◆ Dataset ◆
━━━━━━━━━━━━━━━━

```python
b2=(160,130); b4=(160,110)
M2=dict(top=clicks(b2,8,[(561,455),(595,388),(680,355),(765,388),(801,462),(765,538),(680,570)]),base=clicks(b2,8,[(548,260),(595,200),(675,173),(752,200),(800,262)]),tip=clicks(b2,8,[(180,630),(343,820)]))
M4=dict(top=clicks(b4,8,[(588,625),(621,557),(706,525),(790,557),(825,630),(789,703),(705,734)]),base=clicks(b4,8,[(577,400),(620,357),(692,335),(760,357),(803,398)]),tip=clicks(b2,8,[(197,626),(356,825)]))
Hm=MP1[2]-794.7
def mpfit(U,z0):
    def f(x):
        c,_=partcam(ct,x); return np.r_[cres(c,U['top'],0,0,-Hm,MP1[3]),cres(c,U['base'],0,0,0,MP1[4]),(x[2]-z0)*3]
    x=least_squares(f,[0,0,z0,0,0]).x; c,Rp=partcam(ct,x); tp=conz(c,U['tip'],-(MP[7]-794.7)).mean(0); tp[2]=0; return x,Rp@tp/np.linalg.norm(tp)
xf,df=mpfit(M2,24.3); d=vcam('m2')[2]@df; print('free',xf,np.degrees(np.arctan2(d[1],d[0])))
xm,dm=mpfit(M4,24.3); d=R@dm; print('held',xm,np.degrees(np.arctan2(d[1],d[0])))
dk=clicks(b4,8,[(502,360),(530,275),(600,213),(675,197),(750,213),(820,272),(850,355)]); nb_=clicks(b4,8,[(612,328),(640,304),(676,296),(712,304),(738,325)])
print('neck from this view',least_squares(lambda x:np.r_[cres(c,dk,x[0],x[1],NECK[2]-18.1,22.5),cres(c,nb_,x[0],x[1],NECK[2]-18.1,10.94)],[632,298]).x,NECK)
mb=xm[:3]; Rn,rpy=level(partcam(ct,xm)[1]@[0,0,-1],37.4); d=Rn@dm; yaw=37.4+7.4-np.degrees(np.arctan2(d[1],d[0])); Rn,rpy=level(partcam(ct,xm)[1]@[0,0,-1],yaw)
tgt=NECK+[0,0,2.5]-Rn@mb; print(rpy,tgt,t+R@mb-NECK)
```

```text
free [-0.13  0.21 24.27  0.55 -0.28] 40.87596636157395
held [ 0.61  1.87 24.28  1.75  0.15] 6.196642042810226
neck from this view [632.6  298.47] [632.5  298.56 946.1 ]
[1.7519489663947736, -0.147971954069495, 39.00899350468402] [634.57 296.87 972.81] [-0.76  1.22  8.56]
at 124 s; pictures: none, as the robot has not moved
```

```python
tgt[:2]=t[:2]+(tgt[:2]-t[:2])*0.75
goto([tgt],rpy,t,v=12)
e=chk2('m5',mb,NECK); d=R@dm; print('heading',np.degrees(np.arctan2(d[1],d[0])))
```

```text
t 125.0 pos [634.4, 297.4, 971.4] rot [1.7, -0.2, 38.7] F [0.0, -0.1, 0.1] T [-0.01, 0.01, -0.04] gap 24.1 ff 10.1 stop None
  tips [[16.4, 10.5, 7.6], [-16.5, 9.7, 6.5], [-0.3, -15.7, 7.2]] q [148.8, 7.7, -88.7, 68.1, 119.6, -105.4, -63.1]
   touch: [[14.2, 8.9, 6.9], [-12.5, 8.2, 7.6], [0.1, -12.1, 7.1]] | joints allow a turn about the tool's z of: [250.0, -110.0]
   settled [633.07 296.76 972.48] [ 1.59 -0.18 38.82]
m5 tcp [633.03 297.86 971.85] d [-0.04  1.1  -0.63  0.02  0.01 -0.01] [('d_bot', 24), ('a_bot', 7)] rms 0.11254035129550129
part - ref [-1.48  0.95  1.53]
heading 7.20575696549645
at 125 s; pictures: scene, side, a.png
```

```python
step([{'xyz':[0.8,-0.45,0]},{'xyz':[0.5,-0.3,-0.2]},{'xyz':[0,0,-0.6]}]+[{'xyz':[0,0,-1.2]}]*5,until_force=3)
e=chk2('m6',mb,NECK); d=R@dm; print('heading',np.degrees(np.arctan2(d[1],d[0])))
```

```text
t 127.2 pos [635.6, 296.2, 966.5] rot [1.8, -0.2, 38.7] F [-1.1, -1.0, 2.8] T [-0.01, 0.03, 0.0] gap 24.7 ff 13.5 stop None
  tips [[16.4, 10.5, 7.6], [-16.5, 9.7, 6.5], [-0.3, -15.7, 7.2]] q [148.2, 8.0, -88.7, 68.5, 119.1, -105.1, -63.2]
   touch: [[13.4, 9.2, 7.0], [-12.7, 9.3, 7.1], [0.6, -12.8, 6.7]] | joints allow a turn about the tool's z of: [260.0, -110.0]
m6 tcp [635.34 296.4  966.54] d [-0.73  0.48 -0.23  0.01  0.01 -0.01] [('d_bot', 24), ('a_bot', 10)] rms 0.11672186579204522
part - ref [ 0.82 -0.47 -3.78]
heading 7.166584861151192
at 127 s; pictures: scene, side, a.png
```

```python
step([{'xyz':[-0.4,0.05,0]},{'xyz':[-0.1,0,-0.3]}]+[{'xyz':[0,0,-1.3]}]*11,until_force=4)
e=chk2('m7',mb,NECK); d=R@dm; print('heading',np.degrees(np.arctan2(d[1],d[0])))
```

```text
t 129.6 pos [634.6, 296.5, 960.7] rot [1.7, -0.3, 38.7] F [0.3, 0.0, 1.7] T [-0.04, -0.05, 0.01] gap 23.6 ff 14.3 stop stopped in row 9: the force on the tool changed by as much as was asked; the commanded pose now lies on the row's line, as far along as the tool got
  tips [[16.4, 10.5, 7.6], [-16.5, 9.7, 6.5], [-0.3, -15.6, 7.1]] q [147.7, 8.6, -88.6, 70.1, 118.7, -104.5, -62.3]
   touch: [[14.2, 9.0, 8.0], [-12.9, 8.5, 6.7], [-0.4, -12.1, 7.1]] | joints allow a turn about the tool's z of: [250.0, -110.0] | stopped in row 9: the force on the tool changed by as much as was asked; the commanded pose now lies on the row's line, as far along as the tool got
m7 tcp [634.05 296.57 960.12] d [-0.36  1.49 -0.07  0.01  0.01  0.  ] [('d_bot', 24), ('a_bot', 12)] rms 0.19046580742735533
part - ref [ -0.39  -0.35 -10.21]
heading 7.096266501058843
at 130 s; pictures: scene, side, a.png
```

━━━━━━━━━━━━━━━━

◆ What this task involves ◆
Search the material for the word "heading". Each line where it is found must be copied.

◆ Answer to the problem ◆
e=chk2('m5',mb,NECK); d=R@dm; print('heading',np.degrees(np.arctan2(d[1],d[0])))
heading 7.20575696549645
e=chk2('m6',mb,NECK); d=R@dm; print('heading',np.degrees(np.arctan2(d[1],d[0])))
heading 7.166584861151192
e=chk2('m7',mb,NECK); d=R@dm; print('heading',np.degrees(np.arctan2(d[1],d[0])))
heading 7.096266501058843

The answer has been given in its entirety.